Posted: Dec 2, 2021 15:39 GMT
The development of the algae that produces limestone in the ocean observes the same cycles that the axis of our planet undergoes and its rotation around the Sun, a scientific team determined.
The unicellular algae that inhabit the oceans and turn into limestone after their death, undergoing a phase of coccolith microfossil, undergo a cyclical evolution that a group of researchers from France has linked to the orbital variations of our planet.

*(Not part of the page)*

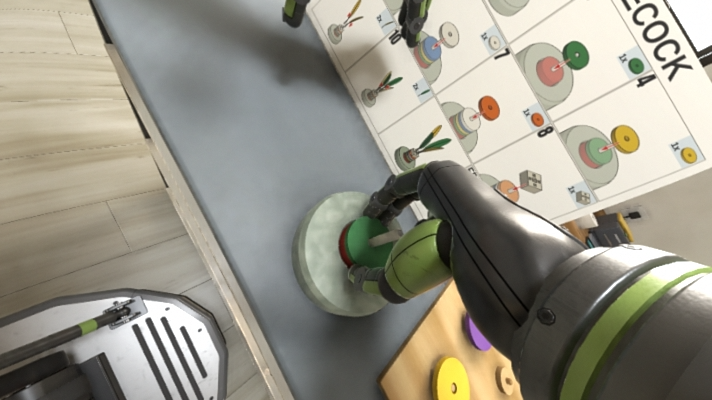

A cycle of change in the pattern of rotation around the Sun lasts 405,000 years, during which the Earth’s orbit stretches or becomes more elliptical (orbital eccentricity phenomenon) and then is rounded again. Another 100,000-year cycle affects both the eccentricity and the position of the planetary axis, a phenomenon that several previous studies linked to periods of ice age.
According to a statement from the French National Center for Scientific Research, their new study has revealed that when the Earth’s orbit is more circular or slightly eccentric, as in the present time, the equatorial regions of the planet experience little seasonal variation. Such a situation is advantageous for species such as algae called coccolithophores, which abound in the oceans without specializing, producing biodiversity.

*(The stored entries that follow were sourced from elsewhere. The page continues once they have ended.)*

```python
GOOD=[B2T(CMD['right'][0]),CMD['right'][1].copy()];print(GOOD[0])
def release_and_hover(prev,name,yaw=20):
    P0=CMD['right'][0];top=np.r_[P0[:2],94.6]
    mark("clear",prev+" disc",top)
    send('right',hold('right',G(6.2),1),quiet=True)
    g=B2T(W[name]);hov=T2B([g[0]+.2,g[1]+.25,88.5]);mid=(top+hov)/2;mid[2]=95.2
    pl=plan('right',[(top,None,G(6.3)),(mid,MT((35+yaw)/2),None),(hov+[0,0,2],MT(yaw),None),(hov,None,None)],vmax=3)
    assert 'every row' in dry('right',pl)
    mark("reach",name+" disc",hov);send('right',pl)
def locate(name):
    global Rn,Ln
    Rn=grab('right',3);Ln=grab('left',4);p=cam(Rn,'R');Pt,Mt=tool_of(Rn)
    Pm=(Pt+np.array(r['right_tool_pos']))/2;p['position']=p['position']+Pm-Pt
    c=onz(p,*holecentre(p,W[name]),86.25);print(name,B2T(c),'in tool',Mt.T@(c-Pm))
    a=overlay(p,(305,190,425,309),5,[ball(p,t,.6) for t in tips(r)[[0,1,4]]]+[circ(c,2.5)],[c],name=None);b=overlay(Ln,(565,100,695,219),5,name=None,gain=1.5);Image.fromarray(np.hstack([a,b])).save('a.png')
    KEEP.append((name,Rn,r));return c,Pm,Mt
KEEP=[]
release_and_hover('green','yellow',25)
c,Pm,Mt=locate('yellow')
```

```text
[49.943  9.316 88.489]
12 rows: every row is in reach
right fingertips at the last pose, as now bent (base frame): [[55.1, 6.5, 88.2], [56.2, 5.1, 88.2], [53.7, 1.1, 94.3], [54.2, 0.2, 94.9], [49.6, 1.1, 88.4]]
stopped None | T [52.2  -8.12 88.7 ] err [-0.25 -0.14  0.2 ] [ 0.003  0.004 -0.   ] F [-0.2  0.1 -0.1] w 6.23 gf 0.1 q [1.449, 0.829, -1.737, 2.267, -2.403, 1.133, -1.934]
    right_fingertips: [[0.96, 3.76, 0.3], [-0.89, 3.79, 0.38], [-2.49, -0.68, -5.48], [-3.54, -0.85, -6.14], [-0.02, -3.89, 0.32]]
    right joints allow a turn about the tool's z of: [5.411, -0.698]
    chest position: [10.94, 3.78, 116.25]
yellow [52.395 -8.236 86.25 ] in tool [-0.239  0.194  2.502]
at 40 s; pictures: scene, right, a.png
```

On the contrary, as the eccentricity increases and more pronounced stations appear near the equator, the coccolithophores need a better adaptation to the extreme conditions and therefore diversify into many specialized speciesBut overall they end up producing less limestone.
The research focused on the analysis of samples of this sedimentary rock with numerous fossilized microorganisms inside. The scientists applied an automated method of microscopy and artificial intelligence to at least 9 million coccoliths ages up to 2.8 million years.
The measurements showed that the small algae were exposed to cycles of approximately 100,000 and 400,000 years and their diversity and number as a function of changes on the cosmic scale.
“A greater diversity of ecological niches when seasonality is high leads to a greater number of species”, explain the scientists in an article published on December 1, in which they relate this fact to the adaptation that demonstrates “the coccolith size adjustment and the degree of calcification to thrive in new environments. “
The researchers also appreciate a relationship between the abundance cycles of microscopic algae and periodic climatic changes, but they reject that a more or less warm climate directly influences the proliferation of these unicellular organisms. On the contrary, they would be the ones who can alter the proportions of gases in the atmosphere and, therefore, set the pace of climatic variations, as they concluded.